Some days are a wasteland of intention. Other days are an intentional wasteland. Such was yesterday, a full day of emptiness, a complete day of incompletion, a planned day of unplanning. It was that kind of day, where waking at noon seemed like the right thing to to, where coffee in bed provided to me by a more than generous Katherine was a wonderfully slow awakening, where nothing was the highest achievement of my morning.

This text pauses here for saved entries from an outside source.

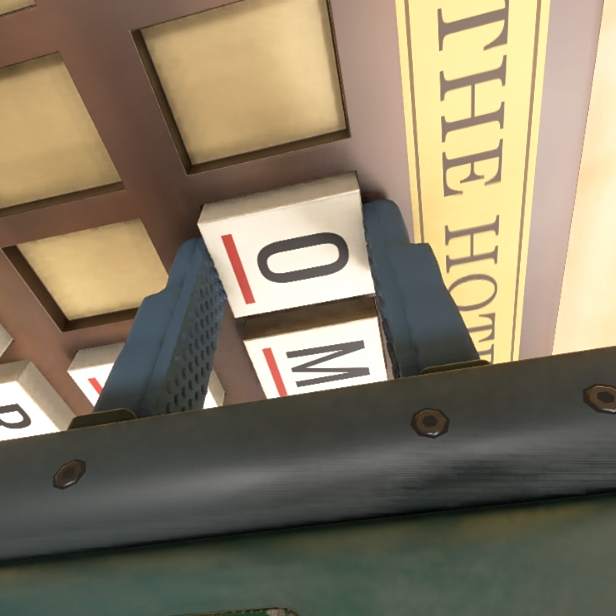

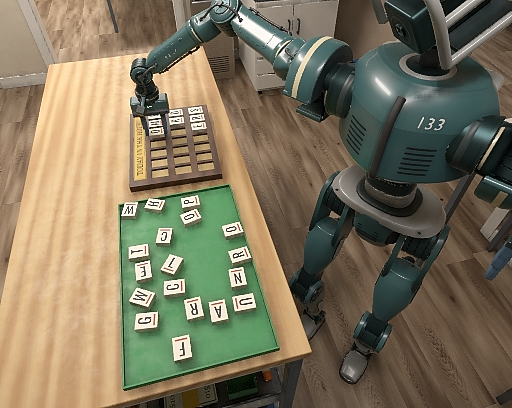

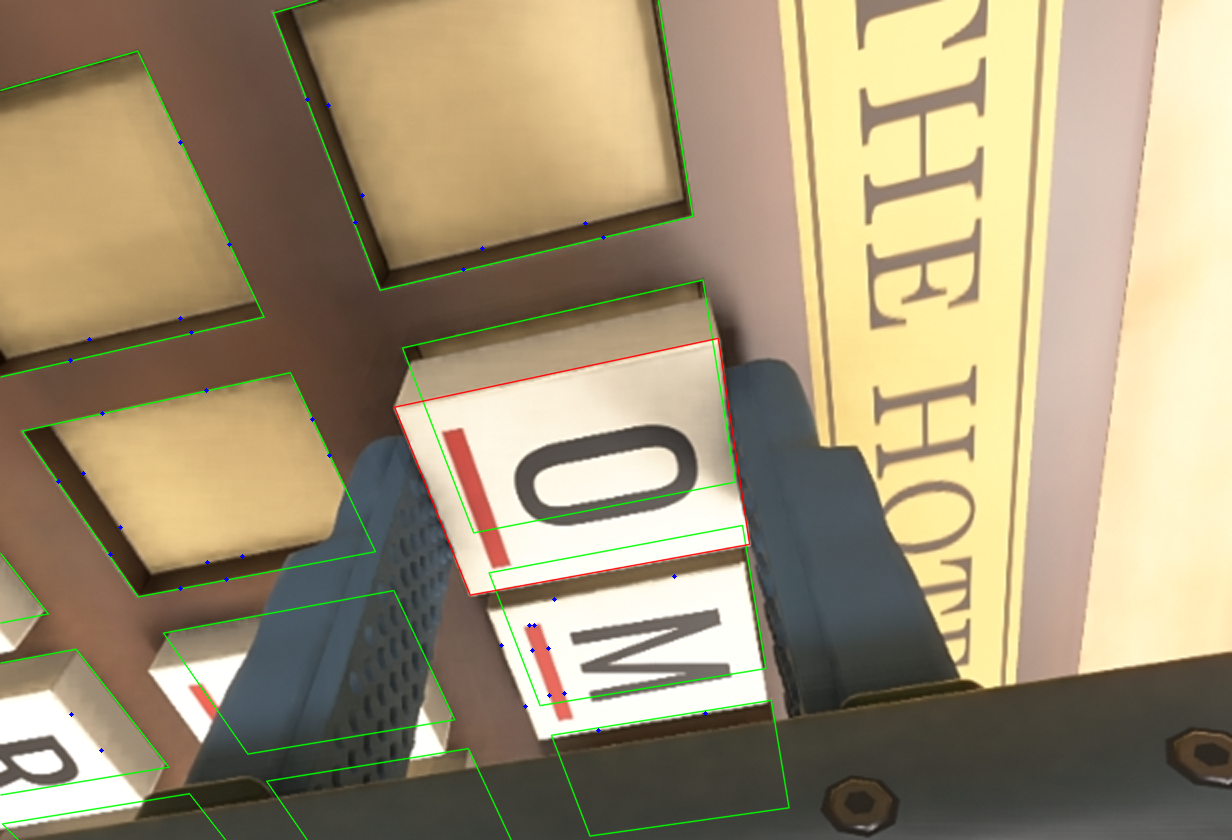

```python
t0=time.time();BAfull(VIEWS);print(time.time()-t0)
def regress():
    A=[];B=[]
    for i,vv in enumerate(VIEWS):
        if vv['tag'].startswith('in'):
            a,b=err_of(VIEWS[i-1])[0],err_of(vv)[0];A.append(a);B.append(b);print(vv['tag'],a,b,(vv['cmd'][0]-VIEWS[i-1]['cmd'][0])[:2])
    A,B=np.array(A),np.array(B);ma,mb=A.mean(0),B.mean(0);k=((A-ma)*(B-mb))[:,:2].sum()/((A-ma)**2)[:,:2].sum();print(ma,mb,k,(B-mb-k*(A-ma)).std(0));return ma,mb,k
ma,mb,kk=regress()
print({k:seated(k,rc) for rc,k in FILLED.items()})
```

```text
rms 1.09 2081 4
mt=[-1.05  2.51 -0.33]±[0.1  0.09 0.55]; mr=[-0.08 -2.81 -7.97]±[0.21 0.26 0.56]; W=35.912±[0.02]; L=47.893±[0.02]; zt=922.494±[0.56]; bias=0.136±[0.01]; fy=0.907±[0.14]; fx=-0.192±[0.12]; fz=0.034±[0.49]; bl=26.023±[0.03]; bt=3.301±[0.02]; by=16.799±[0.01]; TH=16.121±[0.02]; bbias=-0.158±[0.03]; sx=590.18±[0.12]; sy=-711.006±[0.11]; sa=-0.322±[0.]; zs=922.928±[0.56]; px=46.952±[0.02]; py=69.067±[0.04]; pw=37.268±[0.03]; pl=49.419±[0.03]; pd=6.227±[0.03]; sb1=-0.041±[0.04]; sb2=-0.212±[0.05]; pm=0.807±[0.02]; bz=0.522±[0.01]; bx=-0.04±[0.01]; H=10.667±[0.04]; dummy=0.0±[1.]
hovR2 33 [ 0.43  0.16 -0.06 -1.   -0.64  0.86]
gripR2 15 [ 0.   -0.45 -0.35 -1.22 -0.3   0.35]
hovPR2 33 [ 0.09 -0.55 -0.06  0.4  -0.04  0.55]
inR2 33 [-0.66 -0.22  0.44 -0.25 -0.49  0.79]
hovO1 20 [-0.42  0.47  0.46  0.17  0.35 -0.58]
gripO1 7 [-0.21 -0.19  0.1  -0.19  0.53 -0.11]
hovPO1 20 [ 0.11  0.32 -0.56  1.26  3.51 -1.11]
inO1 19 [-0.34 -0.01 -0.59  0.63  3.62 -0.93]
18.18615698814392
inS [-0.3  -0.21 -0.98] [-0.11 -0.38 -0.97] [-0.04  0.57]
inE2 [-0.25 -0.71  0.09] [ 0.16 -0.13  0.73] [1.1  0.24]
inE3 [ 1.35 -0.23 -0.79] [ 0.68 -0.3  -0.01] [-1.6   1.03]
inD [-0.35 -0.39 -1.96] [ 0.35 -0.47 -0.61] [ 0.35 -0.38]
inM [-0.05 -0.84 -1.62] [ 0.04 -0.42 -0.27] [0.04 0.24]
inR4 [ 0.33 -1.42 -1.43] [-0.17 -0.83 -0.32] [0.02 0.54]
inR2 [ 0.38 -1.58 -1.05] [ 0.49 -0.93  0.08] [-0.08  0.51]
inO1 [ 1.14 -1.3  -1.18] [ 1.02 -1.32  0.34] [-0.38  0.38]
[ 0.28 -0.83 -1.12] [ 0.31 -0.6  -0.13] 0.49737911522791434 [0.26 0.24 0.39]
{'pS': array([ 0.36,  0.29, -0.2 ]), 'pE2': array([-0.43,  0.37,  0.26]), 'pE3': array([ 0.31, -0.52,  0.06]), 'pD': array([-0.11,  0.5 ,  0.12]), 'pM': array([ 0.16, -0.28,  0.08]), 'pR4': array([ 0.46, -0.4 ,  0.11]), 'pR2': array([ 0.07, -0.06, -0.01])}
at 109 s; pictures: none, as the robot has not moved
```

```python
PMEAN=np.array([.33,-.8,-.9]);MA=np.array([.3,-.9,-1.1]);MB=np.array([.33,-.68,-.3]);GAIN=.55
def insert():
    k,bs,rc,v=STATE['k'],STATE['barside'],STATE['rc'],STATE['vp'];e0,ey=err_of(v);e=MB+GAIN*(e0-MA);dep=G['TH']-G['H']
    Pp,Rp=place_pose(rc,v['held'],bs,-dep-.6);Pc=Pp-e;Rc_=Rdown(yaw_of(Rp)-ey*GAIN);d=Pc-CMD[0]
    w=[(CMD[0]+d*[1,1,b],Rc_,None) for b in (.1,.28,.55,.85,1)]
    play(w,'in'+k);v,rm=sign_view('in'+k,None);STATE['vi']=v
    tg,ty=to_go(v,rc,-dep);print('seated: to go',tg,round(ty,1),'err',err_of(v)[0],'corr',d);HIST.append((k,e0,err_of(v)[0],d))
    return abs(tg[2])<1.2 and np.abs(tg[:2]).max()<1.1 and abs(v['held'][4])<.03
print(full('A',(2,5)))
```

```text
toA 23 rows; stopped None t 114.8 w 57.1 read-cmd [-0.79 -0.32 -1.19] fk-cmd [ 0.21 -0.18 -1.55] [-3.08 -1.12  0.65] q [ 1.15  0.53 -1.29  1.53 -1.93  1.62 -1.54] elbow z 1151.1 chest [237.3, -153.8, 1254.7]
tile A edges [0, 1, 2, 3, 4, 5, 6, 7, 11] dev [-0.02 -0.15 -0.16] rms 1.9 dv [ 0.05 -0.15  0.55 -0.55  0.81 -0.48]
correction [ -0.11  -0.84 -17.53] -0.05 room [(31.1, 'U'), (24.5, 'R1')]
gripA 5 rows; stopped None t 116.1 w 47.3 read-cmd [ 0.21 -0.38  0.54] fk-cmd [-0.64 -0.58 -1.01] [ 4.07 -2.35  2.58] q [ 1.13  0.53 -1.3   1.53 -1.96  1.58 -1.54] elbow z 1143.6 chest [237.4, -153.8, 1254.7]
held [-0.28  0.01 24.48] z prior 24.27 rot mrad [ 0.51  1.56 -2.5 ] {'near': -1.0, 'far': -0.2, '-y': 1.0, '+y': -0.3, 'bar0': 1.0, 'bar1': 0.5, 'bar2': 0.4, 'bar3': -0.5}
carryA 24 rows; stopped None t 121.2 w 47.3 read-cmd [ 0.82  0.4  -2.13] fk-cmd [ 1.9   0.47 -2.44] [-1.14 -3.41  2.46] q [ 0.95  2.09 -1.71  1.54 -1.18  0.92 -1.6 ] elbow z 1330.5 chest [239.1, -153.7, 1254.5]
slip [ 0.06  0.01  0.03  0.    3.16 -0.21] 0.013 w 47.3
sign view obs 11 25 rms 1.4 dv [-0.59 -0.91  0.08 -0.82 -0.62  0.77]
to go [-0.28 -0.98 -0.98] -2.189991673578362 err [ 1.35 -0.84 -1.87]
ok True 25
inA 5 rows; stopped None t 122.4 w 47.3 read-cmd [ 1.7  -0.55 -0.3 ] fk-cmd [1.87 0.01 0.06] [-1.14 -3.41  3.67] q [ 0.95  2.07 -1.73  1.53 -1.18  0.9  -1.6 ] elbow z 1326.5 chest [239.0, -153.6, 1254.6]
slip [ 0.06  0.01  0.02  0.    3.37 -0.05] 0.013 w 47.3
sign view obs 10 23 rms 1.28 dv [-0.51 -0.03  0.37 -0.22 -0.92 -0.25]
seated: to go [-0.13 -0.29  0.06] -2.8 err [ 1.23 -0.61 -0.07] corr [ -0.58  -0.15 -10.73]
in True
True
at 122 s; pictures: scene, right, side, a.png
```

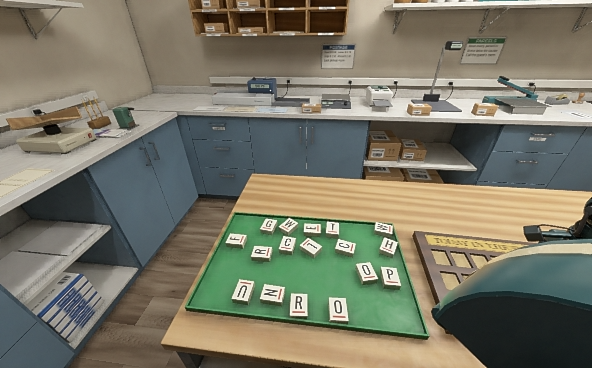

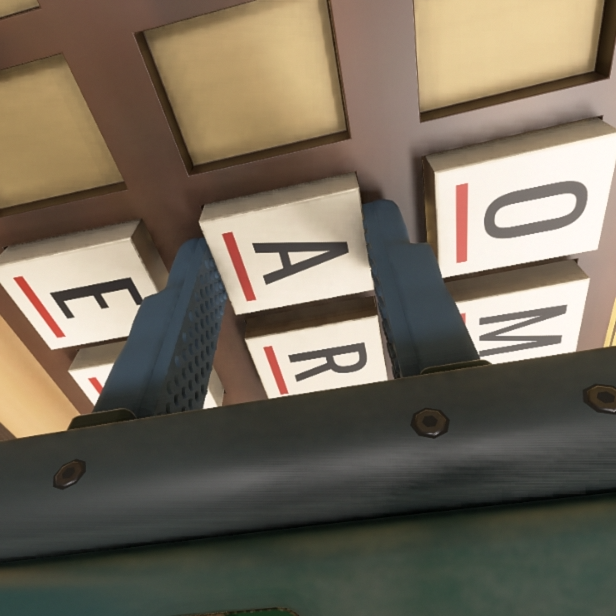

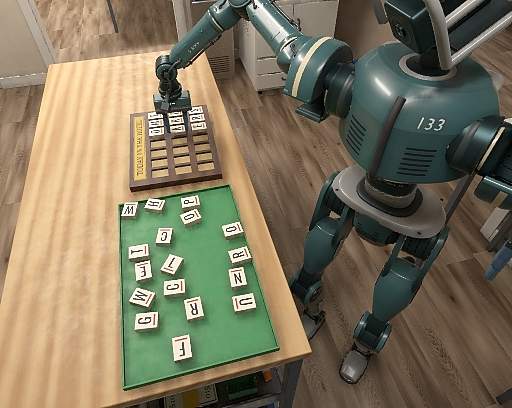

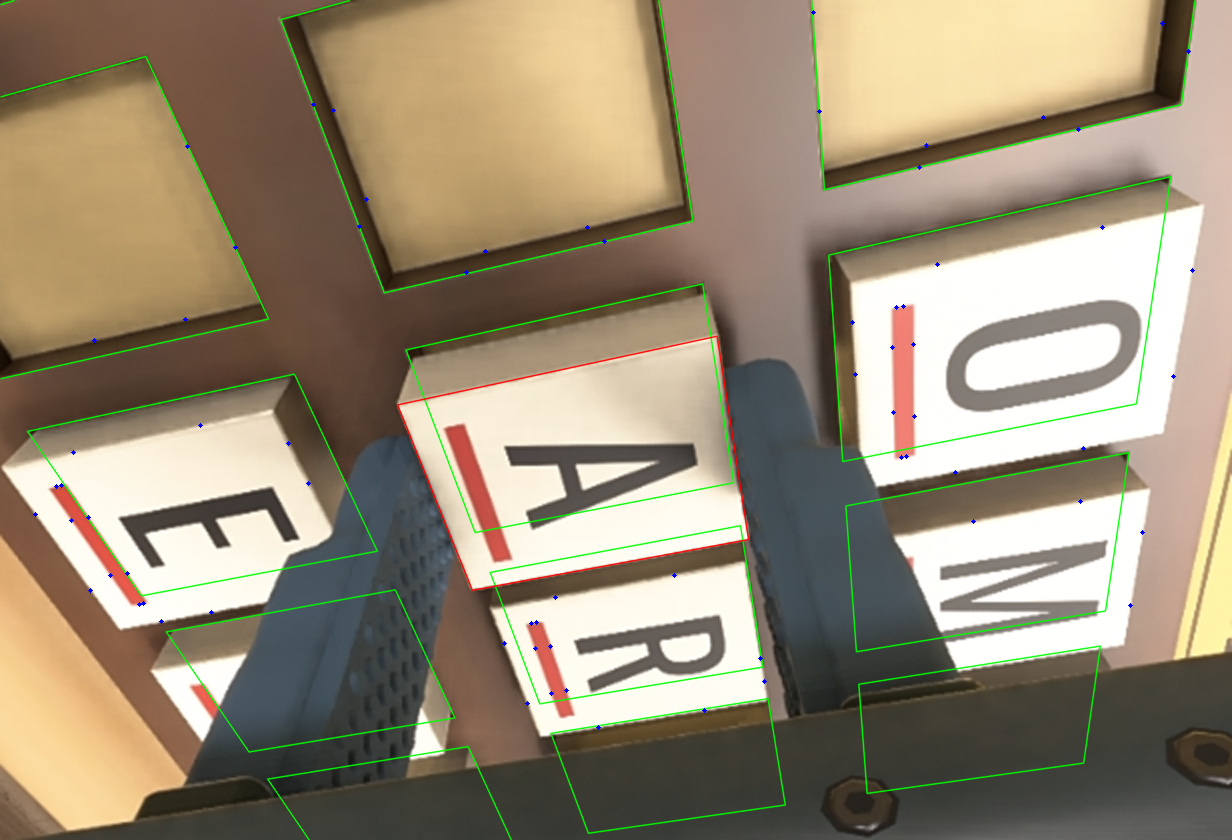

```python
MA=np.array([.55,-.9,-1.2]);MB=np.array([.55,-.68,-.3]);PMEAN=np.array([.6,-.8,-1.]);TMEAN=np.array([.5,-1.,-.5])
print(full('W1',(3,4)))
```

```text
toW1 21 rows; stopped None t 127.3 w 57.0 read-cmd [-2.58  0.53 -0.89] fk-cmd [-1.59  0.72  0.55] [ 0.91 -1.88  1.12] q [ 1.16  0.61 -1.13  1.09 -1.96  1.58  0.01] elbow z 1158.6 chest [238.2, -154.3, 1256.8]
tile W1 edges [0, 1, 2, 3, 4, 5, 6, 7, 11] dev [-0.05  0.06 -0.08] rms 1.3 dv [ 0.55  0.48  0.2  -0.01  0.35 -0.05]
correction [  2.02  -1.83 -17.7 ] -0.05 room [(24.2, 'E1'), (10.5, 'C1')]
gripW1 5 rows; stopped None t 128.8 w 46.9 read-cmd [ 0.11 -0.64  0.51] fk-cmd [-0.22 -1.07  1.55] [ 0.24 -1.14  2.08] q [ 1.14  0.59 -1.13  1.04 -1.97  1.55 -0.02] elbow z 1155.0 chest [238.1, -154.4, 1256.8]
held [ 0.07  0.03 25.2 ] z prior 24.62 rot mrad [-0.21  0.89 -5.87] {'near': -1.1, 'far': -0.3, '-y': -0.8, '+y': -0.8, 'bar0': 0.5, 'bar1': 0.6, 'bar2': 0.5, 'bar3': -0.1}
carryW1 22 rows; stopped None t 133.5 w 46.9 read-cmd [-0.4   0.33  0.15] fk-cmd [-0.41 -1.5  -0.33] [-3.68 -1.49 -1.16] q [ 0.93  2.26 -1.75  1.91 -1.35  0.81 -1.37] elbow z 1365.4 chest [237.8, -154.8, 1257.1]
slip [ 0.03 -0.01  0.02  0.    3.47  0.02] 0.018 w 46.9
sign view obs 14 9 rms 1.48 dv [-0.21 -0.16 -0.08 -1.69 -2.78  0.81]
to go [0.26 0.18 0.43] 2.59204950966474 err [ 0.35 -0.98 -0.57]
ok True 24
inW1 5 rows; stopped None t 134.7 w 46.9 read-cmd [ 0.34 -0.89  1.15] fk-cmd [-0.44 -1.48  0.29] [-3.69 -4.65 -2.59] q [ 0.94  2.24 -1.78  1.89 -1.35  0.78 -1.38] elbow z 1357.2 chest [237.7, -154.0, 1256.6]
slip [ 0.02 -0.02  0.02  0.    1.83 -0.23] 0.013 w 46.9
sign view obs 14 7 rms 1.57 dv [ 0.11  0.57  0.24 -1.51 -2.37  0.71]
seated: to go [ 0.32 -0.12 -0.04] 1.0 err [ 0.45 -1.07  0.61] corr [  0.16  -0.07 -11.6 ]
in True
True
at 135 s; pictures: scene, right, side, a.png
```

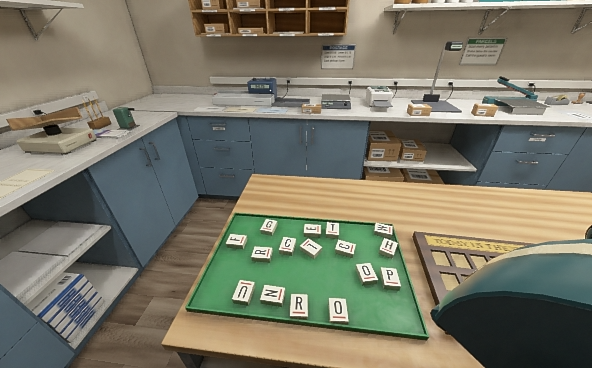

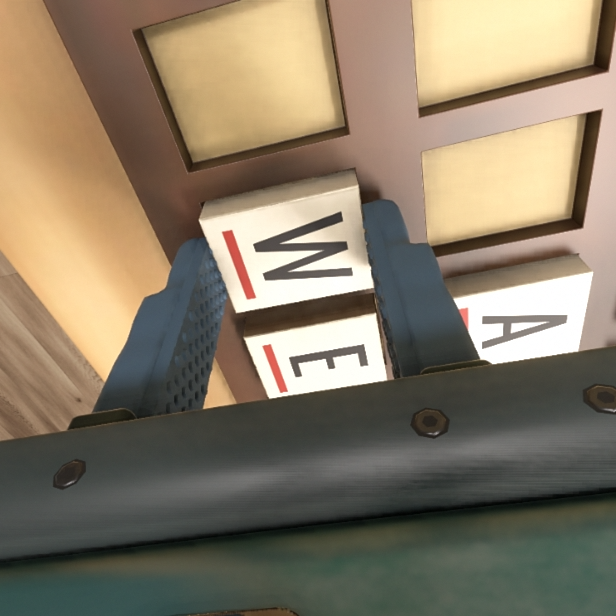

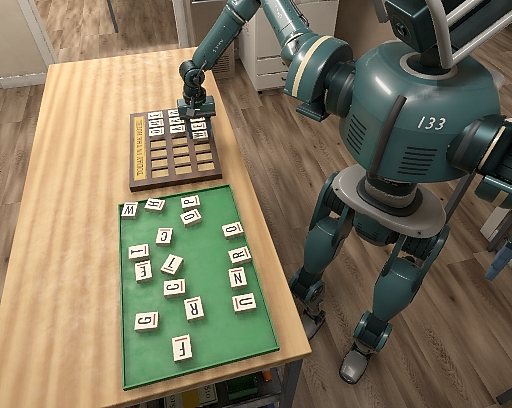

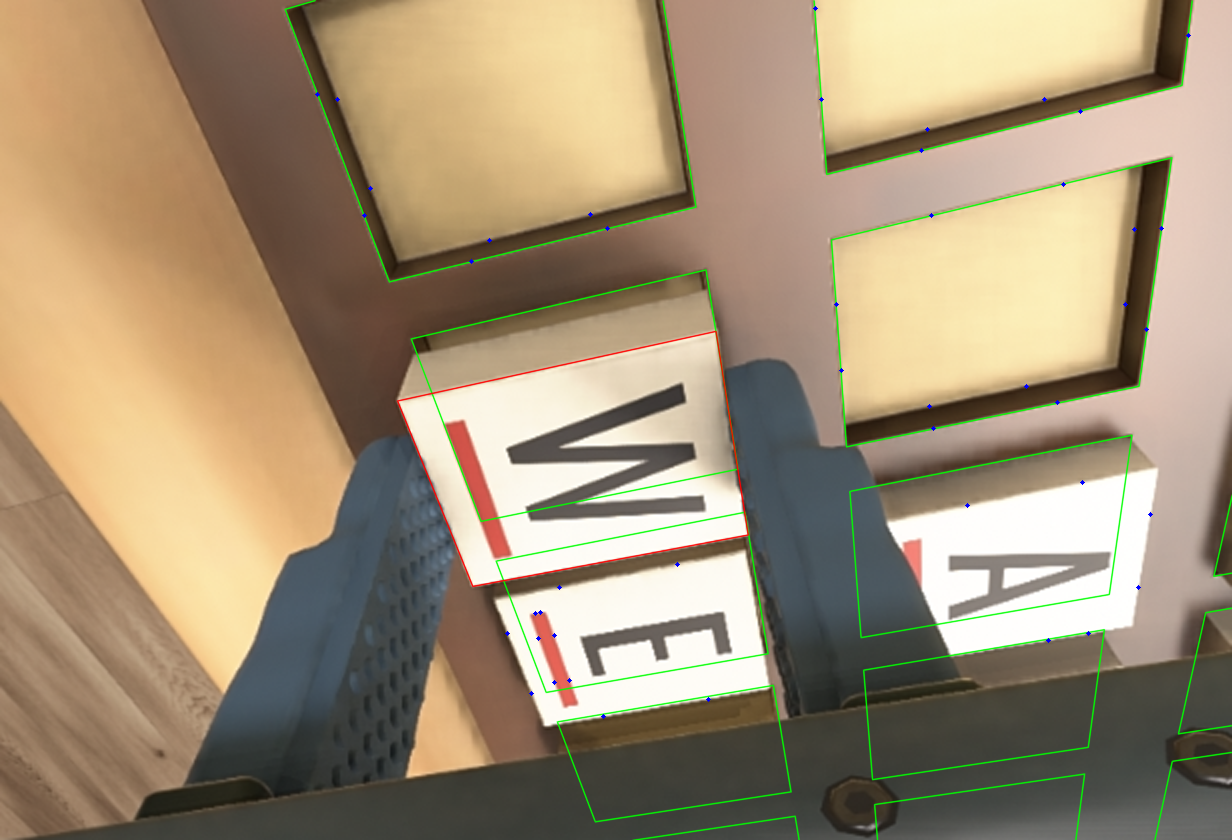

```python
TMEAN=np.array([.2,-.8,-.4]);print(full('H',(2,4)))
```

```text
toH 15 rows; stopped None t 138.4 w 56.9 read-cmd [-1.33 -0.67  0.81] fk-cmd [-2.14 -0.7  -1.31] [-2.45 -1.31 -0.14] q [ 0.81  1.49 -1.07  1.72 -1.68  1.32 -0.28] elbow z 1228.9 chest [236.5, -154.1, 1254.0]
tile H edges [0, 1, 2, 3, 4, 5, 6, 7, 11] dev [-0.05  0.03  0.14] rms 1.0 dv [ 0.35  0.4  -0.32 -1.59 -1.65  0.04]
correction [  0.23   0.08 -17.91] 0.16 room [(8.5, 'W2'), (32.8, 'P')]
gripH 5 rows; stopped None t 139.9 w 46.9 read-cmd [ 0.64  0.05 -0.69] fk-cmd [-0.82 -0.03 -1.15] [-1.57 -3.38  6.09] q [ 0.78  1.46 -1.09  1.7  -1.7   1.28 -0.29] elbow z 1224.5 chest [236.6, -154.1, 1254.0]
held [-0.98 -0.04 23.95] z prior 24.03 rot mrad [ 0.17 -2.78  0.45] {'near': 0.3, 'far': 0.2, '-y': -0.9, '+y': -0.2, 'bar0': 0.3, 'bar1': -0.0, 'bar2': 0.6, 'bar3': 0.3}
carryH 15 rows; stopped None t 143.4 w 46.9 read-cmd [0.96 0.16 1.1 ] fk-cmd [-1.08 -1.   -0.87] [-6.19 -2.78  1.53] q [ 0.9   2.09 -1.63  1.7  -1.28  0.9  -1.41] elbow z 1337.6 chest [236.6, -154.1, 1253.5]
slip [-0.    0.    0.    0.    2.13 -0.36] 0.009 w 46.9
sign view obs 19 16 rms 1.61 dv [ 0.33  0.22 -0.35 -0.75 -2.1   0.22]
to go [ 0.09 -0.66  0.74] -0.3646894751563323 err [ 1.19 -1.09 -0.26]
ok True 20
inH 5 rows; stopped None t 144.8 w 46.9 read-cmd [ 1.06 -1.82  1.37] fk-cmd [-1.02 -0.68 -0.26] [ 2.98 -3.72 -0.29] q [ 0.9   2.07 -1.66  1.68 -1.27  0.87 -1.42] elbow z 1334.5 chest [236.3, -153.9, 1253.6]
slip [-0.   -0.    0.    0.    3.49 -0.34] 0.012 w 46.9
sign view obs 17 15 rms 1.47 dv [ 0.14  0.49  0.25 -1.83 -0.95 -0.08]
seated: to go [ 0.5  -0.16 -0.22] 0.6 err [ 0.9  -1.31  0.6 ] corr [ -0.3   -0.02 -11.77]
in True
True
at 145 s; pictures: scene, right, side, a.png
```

The rest of the day moved on like that. We breakfasted at lunch. We wandered out to the lobby in a vain attempt to connect to the non-functioning Internet. We struggled with a couple of rum overloaded Pina Coladas while we discussed our non-plan for the day. Do we go to the beach? Do we struggle with the sand between the end of the walkway and the palapas surely beckoning us? Do we go instead to our room, sitting on the patio and hurtling comments at the passers by? Such indecisiveness. Such glory.
The beach won, sort of. We were unsure how to get my sorry ass over the sand, the way to the beach bar causing us to transit the sand dune between ourselves and the beach. Beyond the dune lay a passage of sand, much to much for me and Katherine. Instead we spoke to the hotel staff, where two rather sturdy young men muscled me down across the sand to a shaded palapa immediately adjacent to the purveyor of Pina Coladas on the beach.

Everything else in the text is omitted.